Question

A whistle emitting a loud sound of frequency 540Hz is whirled in a horizontal circle of radius 2m and at a constant angular speed of $15\ rad.{{s}^{-1}}$. The speed of sound is \[330\ m.{{s}^{-1}}\]. The ratio of highest to the lowest frequency heard by the listener standing at a large distance from the center of the circle is?
A. 1.0
B. 1.1
C. 1.2
D. 1.4

Answer 1

Hint: The concept of Doppler effect is required to solve this problem. The Doppler’s formula required to solve this problem is, \[f={{f}_{0}}[\dfrac{{{c}_{s}}+{{v}_{l}}}{{{c}_{s}}+{{v}_{s}}}]\], where ${{v}_{s}}$is the velocity of the source and \[{{v}_{l}}\]is the velocity of the receiver. ${{f}_{0}}$ is the frequency of the whistle originally.

Complete step-by-step answer:
Let’s understand the Doppler’s formula: \[f={{f}_{0}}[\dfrac{{{c}_{s}}+{{v}_{l}}}{{{c}_{s}}+{{v}_{s}}}]\].
 Here the values of the velocity of the listener and that of the source is both positive and negative depending upon the direction of the movement of the source and the listener. Hence, if the listener is moving towards the source, then the value of \[{{v}_{l}}\] will be positive. If the listener is static or not moving, then the value of \[{{v}_{l}}\] would be zero and lastly, when the receiver is moving away from the source, then the value of \[{{v}_{l}}\] will be negative.
Similarly, if the source is moving away from the listener, then the value of ${{v}_{s}}$ will be positive. If the source is static or not moving, then the value of ${{v}_{s}}$ would be zero and lastly, when the source is moving towards the listener, then the value of ${{v}_{s}}$ will be negative.
Now, let’s make a diagram of the problem.
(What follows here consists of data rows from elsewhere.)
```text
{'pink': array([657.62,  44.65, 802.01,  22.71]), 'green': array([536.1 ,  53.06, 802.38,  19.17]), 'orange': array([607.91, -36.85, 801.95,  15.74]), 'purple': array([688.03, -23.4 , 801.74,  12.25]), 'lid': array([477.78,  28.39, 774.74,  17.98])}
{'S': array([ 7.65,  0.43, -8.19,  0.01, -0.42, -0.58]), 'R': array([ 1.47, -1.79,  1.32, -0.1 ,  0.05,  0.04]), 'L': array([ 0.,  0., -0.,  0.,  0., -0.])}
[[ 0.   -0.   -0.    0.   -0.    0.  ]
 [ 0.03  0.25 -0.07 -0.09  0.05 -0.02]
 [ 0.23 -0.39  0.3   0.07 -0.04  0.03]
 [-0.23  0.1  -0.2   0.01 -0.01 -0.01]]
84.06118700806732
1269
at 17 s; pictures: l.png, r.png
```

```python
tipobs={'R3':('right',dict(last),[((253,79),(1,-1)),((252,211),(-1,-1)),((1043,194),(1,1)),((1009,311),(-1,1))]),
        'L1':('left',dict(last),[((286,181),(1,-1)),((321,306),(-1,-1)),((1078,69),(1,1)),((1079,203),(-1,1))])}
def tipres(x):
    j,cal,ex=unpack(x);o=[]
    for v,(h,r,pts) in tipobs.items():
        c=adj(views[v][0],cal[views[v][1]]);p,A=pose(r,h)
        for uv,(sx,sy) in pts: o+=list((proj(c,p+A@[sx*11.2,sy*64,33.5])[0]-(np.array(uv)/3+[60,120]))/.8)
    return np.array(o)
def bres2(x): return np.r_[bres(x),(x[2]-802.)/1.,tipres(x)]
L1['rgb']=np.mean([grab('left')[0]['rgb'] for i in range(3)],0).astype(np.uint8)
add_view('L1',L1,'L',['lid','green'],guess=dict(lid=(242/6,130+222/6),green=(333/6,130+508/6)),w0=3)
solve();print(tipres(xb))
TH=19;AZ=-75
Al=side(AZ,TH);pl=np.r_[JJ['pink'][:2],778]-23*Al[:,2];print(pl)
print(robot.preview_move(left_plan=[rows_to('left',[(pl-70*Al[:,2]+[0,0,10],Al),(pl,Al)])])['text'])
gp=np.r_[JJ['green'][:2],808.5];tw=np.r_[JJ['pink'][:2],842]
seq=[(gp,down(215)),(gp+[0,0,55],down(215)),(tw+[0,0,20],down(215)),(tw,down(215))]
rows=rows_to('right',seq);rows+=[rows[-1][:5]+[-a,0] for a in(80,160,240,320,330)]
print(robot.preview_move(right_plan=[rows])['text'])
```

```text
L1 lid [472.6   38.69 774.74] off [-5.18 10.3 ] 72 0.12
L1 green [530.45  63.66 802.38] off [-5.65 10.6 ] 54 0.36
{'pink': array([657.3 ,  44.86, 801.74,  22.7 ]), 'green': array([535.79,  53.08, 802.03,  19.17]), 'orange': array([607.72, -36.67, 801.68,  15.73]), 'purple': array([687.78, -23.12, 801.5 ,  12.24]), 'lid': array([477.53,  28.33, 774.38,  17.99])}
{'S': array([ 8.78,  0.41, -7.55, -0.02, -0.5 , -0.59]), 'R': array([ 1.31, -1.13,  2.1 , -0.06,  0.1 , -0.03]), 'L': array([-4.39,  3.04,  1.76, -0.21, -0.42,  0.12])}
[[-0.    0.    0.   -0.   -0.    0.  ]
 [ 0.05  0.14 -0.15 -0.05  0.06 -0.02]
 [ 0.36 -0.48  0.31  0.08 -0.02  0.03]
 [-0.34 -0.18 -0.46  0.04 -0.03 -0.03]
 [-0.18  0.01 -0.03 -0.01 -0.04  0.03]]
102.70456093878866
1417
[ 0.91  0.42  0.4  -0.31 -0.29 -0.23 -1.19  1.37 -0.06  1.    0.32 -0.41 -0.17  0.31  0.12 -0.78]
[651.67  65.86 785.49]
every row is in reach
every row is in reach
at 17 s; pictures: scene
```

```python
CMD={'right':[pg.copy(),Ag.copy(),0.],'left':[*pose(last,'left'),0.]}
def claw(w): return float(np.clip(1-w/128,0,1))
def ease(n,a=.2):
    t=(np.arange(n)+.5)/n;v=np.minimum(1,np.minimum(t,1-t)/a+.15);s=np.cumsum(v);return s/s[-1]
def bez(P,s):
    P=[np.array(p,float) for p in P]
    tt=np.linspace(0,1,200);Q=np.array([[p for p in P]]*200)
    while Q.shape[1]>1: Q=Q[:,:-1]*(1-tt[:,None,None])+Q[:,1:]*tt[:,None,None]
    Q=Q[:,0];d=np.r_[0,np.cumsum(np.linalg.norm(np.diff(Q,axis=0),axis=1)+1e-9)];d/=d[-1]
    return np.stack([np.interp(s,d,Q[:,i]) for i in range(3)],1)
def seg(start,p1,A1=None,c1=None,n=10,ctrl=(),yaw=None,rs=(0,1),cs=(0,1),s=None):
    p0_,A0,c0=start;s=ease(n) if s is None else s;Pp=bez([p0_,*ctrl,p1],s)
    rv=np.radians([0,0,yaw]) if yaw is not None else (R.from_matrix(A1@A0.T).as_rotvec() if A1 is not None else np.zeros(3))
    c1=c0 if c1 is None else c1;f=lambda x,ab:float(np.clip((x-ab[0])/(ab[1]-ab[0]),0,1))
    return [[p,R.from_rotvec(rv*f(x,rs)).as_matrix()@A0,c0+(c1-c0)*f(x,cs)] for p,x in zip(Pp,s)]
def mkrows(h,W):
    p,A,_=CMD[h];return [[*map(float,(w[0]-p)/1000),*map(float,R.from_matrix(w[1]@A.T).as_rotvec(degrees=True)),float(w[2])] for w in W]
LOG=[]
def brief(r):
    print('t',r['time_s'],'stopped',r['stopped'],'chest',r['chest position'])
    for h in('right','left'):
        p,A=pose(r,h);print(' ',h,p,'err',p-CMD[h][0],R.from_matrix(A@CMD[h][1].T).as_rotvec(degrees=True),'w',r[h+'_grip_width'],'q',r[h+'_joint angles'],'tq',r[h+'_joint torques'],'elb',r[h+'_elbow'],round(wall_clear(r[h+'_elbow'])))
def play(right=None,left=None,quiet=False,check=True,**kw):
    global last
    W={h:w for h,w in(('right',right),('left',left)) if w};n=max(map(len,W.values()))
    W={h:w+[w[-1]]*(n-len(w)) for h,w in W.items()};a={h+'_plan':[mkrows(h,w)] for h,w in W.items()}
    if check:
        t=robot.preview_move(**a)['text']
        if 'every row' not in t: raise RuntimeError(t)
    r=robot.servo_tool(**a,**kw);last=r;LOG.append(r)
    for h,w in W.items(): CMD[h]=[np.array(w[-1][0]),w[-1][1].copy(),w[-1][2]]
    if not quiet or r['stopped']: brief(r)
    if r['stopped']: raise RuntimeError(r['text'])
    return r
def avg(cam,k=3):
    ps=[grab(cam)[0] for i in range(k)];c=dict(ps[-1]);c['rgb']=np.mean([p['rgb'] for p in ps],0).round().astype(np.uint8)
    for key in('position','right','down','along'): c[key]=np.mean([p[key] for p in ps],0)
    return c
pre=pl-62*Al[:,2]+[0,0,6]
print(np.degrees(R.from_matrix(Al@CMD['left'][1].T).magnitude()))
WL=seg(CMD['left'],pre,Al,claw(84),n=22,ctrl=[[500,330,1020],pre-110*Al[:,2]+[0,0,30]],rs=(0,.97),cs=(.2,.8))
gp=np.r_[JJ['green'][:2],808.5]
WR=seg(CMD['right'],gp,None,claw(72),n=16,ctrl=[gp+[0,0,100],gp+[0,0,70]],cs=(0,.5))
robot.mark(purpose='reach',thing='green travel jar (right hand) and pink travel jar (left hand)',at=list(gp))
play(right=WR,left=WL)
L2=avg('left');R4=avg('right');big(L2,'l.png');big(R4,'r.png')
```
As per the problem, ${{f}_{0}}=540Hz$, is the frequency of the whistle originally.
The velocity of sound in air is given to be, \[{{c}_{s}}=330\,m{{s}^{-1}}\].
The angular velocity of the whistle is given to be: $\omega =15\ rad.{{s}^{-1}}$.
The radius of the circular motion followed by the whistle in the horizontal plane is: r=2m.
Therefore, the tangential velocity of the whistle will be: $v=\omega r$.
Therefore, $v=\omega r\Rightarrow v=15\times 2=30m.{{s}^{-1}}$.
When the whistle is moving towards the listener, the frequency of the whistle as heard by the listener is ${{f}_{2}}$given by: \[{{f}_{2}}={{f}_{0}}[\dfrac{{{c}_{s}}}{{{c}_{s}}-{{v}_{s}}}]\Rightarrow {{f}_{2}}=540[\dfrac{330}{330-30}]\Rightarrow {{f}_{2}}=540[\dfrac{330}{300}]Hz\].
Hence, the highest frequency of the whistle is: \[{{f}_{2}}=540[\dfrac{330}{300}]Hz\].
Similarly, when the whistle is moving away from the listener, the frequency of the whistle as heard by the listener is${{f}_{1}}$given by: \[{{f}_{1}}={{f}_{0}}[\dfrac{{{c}_{s}}}{{{c}_{s}}+{{v}_{s}}}]\Rightarrow {{f}_{1}}=540[\dfrac{330}{330+30}]\Rightarrow {{f}_{1}}=540[\dfrac{330}{360}]Hz.\]
Hence, the lowest frequency of the whistle is: \[{{f}_{1}}=540[\dfrac{330}{360}]Hz\].
We are asked to find the ratio of the highest to the lowest emitted frequency as heard by the listener. Hence, the ratio is: $\dfrac{{{f}_{2}}}{{{f}_{1}}}=\dfrac{540[\dfrac{330}{300}]}{540[\dfrac{330}{360}]}\Rightarrow \dfrac{{{f}_{2}}}{{{f}_{1}}}=\dfrac{360}{300}=1.2$.
Therefore, the solution is 1.2, which is Option C.

Note: From the solution, we can observe that the highest frequency of the whistle is when the whistle is travelling towards the listener. Hence, in the general scenario, when a source emitting sound travels towards a stationary listener, the listener hears the frequency of the sound to be higher than the original frequency of the sound emitted by the source.
Similarly, when the source is travelling away from the listener and emitting a sound, then the stationary listener finds the sound heard by him to be of a lesser frequency than the originally emitted sound by the source.